27年にわたる巨大シロアリコロニー駆除の戦いでついに人類が初勝利、イギリス全土でのシロアリ大繁殖を阻止することに成功
イギリスのデヴォン州で1994年に勃発したシロアリ対人類の戦争が、ついに人類側の勝利で幕を下ろしました。繁殖力の高いシロアリに対して、イギリス側は数十万ポンド(数千万円)という公的資金を投じて抵抗を続け、シロアリの成長を繁殖を抑制する「昆虫成長調節剤」を投入してついにシロアリを根絶。イギリス全土へのシロアリ拡散を阻止できたというだけでなく、「世界で初めて人類がシロアリに勝利した例」として報じられています。
‘A world first’: Devon calls victory in 27-year war on termites | Devon | The Guardian
https://www.theguardian.com/uk-news/2021/dec/21/a-world-first-devon-calls-victory-in-27-year-war-on-termites
イギリスのシロアリ戦争の幕開けとなったのは、1994年にデヴォン州在住の女性が「温室にシロアリが沸いた」と害虫駆除業者を呼んだことが発端でした。この害虫駆除業者が調査を行ったところ、すでに温室の地中にシロアリのコロニーが形成されており、すでに「数百万匹」も繁殖していたとのこと。

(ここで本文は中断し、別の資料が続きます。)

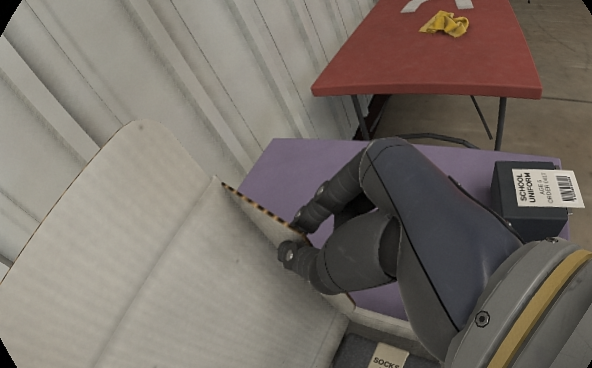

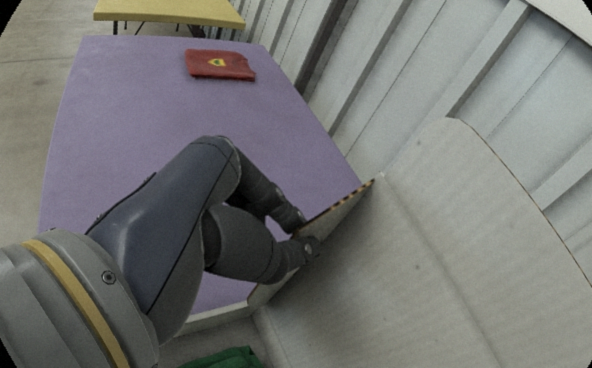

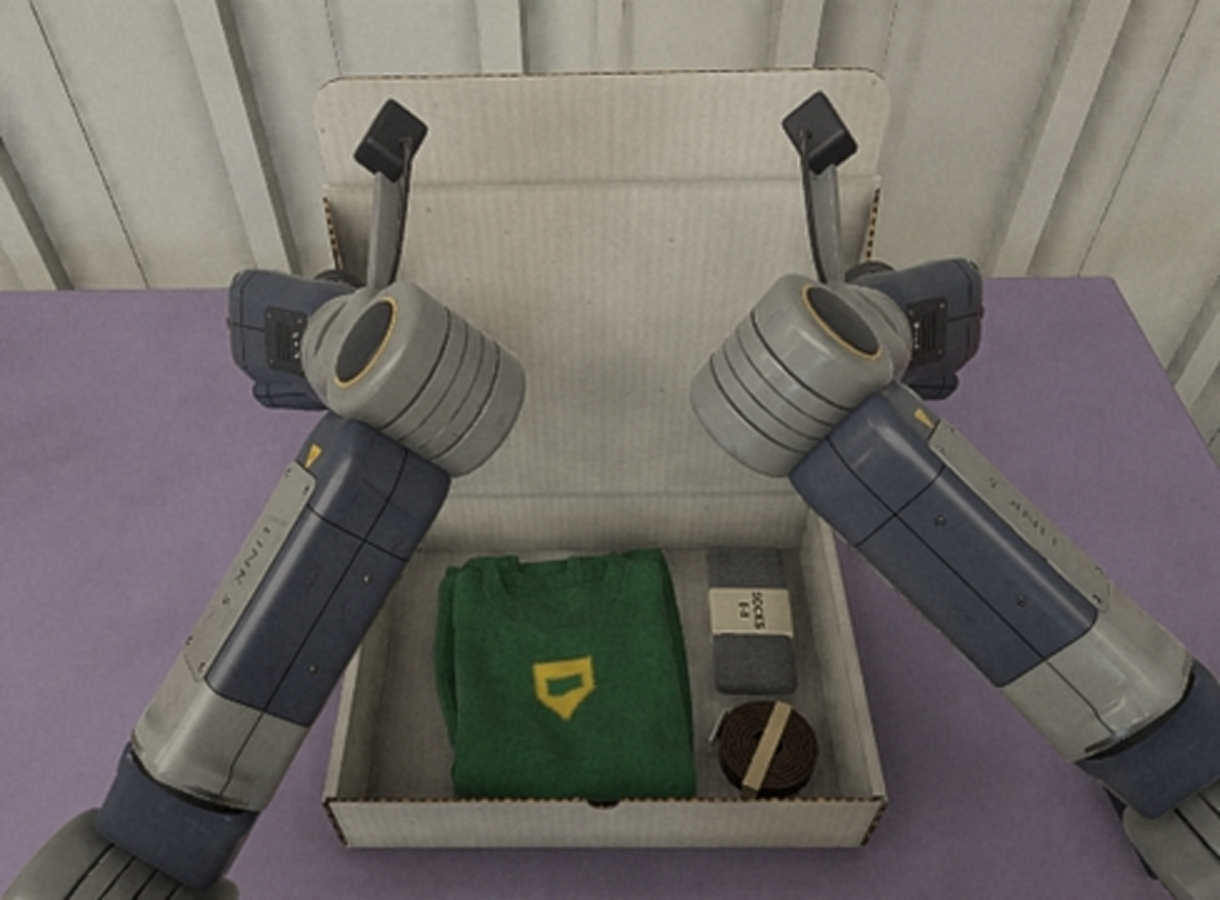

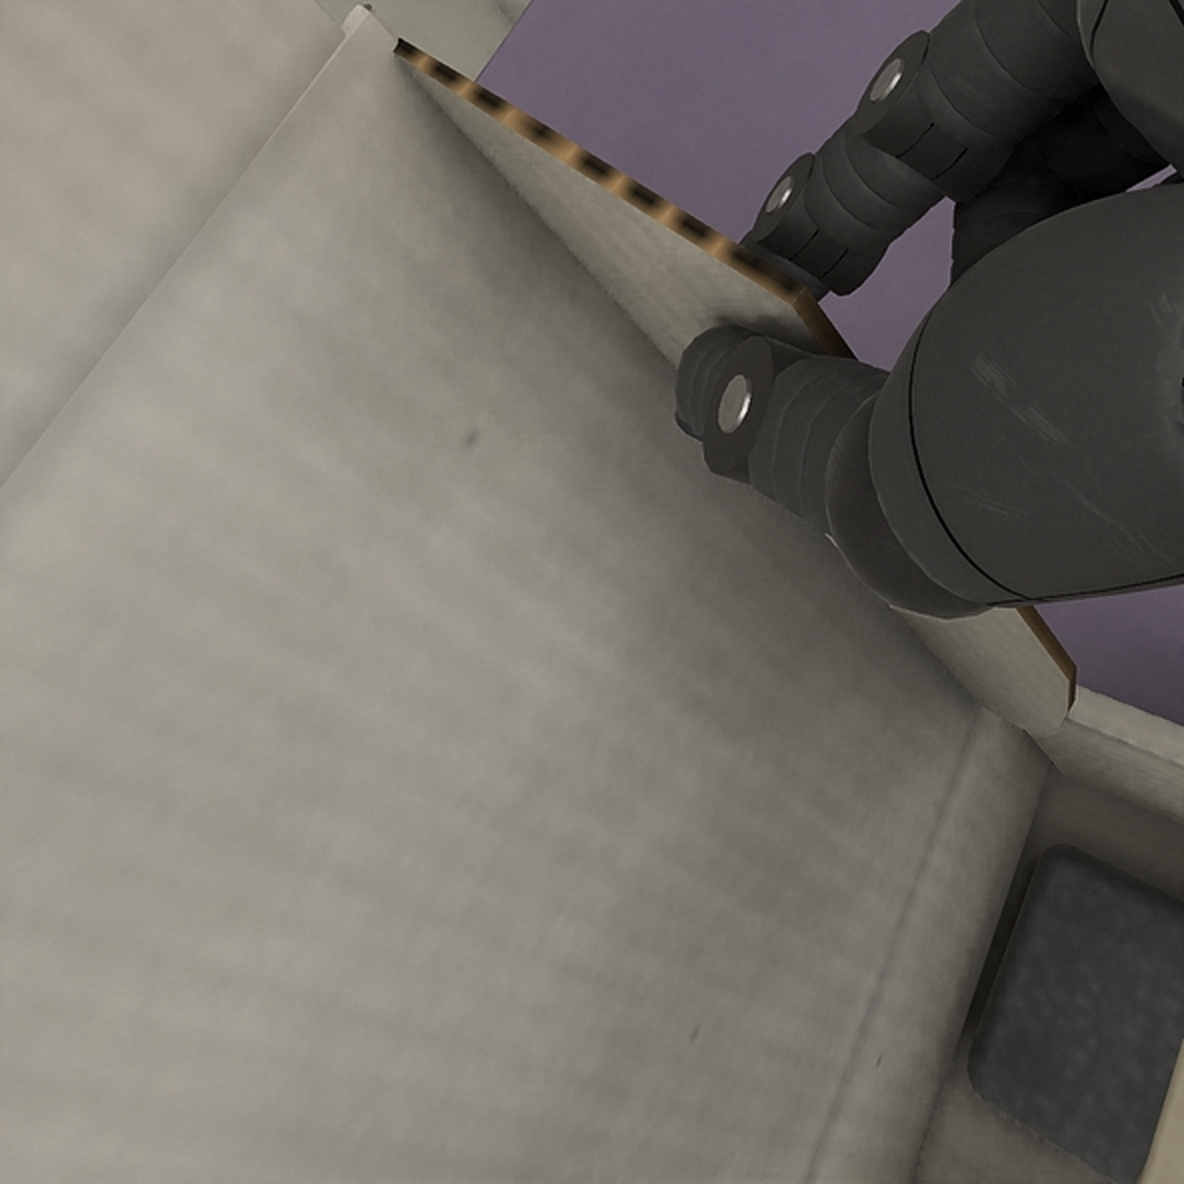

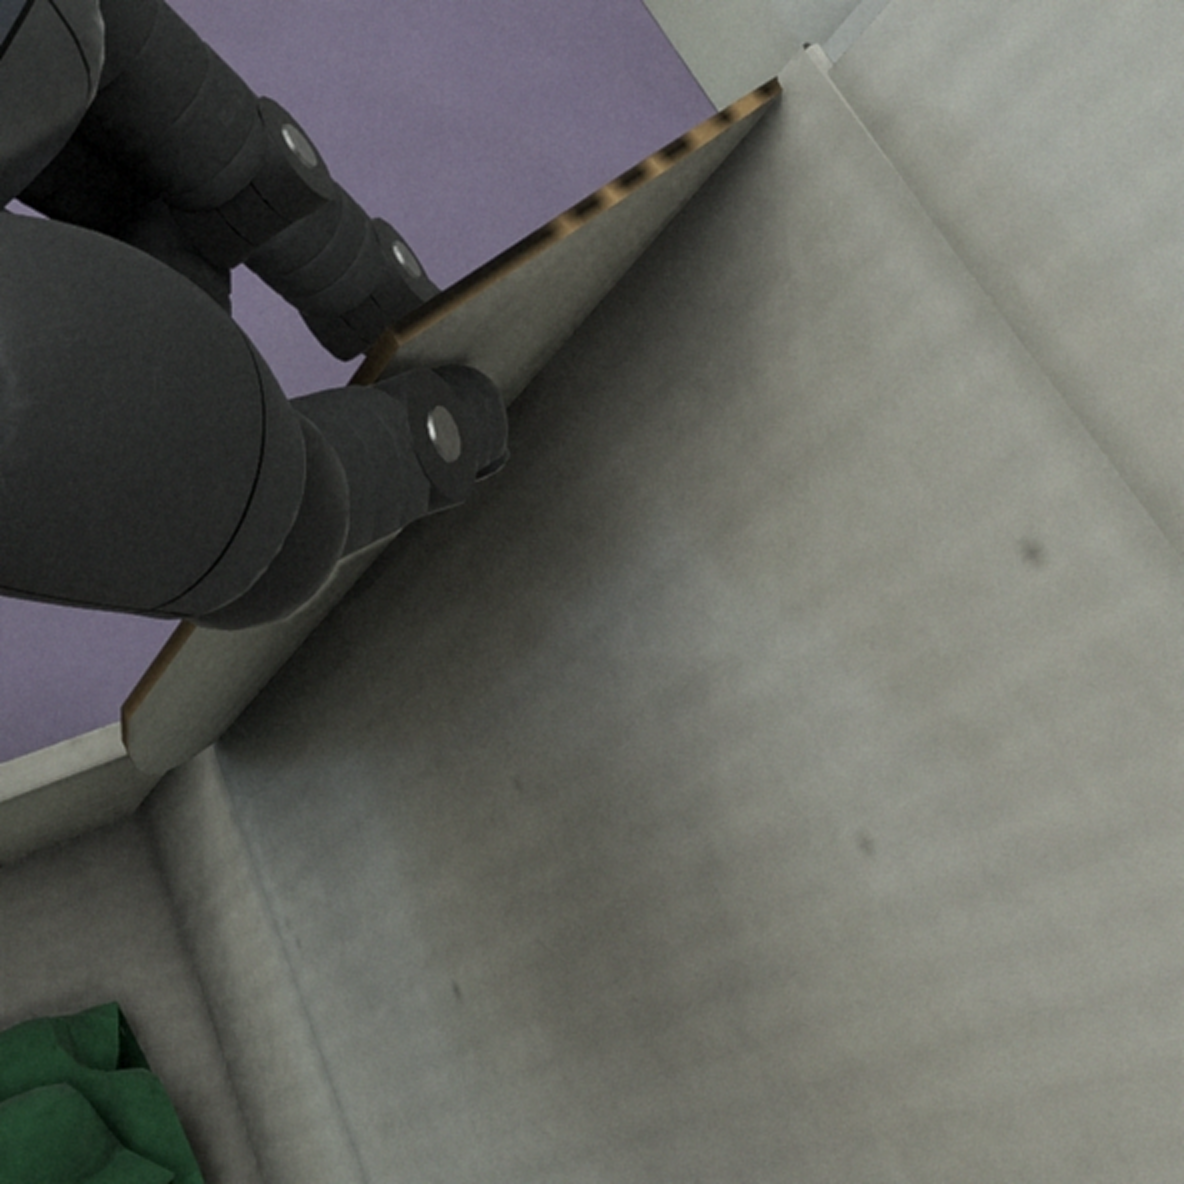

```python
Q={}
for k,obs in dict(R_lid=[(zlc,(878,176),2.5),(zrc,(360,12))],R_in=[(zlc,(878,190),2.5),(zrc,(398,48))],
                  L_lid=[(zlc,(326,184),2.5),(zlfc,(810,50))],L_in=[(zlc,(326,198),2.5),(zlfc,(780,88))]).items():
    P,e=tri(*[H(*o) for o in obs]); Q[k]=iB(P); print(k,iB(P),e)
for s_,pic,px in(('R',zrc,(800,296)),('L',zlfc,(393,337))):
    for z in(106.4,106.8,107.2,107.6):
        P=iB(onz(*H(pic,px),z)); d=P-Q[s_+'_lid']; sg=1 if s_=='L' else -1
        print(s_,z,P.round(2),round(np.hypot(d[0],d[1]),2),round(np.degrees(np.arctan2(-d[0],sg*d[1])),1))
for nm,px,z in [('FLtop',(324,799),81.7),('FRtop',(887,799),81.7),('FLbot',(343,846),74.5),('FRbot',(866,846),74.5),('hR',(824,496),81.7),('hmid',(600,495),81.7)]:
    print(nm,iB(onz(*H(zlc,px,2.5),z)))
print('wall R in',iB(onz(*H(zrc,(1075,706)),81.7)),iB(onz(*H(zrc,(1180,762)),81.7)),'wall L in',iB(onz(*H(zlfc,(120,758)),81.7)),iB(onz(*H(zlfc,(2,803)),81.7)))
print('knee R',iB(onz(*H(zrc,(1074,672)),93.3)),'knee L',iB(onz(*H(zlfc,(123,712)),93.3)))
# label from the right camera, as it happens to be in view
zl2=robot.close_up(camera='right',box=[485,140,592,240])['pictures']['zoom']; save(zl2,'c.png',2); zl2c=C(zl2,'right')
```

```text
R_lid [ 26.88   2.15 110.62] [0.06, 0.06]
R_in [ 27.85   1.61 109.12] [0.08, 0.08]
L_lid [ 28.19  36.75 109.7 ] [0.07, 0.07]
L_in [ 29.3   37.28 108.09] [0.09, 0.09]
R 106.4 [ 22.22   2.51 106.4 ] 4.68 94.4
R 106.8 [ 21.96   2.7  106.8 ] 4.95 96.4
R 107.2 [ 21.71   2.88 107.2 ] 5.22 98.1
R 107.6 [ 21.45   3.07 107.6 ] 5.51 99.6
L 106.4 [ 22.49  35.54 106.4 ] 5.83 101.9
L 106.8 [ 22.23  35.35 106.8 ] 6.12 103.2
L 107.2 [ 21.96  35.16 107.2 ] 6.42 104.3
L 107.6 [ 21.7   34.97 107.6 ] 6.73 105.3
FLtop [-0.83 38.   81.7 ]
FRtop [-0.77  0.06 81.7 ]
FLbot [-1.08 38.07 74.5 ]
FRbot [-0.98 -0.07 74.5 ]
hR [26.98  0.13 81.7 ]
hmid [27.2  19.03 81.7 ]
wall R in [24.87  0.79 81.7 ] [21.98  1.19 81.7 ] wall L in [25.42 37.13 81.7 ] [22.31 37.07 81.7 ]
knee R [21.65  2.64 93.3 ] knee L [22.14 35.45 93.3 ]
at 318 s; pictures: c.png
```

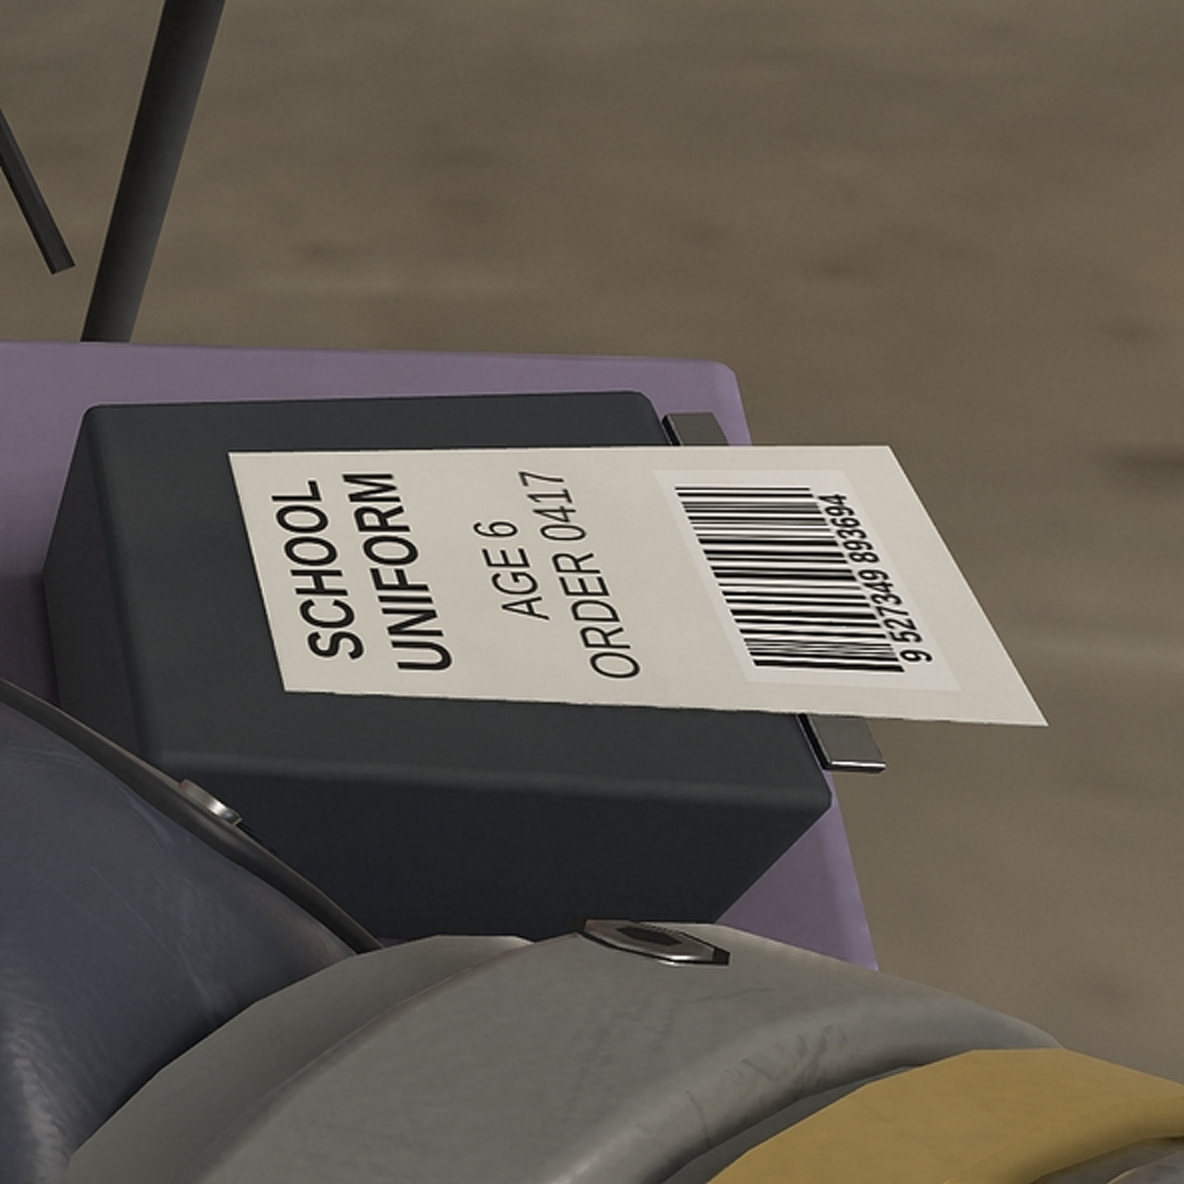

この一件は「イギリス初のシロアリのコロニー」と認められ、イギリス政府側はシロアリ根絶プログラムを発足。水際で繁殖を抑えようと試みました。
シロアリは、アメリカの害虫管理協会が「年間50億ドル(約5700億円)の被害を出している」と言及するほど、建材に対してダメージを与えるとされています。とりわけ最大の問題はそのステルス力と繁殖力にあり、今回のシロアリ根絶プログラムも多数の専門家から失敗を予想されていたとのこと。
シロアリ根絶プログラムに携わった担当者はシロアリの成長と繁殖を阻害する昆虫成長調整剤を投入しました。これにより2000年からおよそ9年間にわたってシロアリの目撃情報は途絶えましたが、2010年に土中に潜むシロアリが発見されたため、プログラムは延長されました。2012年に入ってシロアリが発見された物件の所有者が「上物を取り壊して新しくしたい」と申請しましたが、解体・建設工事によってシロアリが広範囲に拡散する可能性があったことから、当局は申請を却下。シロアリは建物自体に潜んでいるではなく、建物はあくまでエサで、土地側を住居としているという点も考慮に入れた上で、「イギリスで唯一シロアリを寄せ付けない建物」が建設されたとのこと。
こうして物件所有者の協力を得つつシロアリ根絶プログラムは進行し、2021年5月に行われた最終調査によって、「シロアリの根絶」が確認されました。シロアリ根絶プログラムの発足メンバーであり、2003年から運営を担当しているというシロアリ駆除専門家のエド・サッティ博士は「シロアリに勝った国は他にありません。世界初なんです」とコメントしました。
イギリス大手紙のThe Guardianによると、今回問題となったシロアリ種は温暖化の影響などを受けて南ヨーロッパで大繁殖しており、フランスはシロアリの影響を受けている地域において「家を売却する際には、『シロアリが存在しない』という証明書を提出する必要がある」という法律を制定したとのこと。The Guardianは「人類の創意工夫と我が国の血気盛んな気質によって、シロアリを心配しなければならない未来から国を救うことができた」と賛辞を送っています。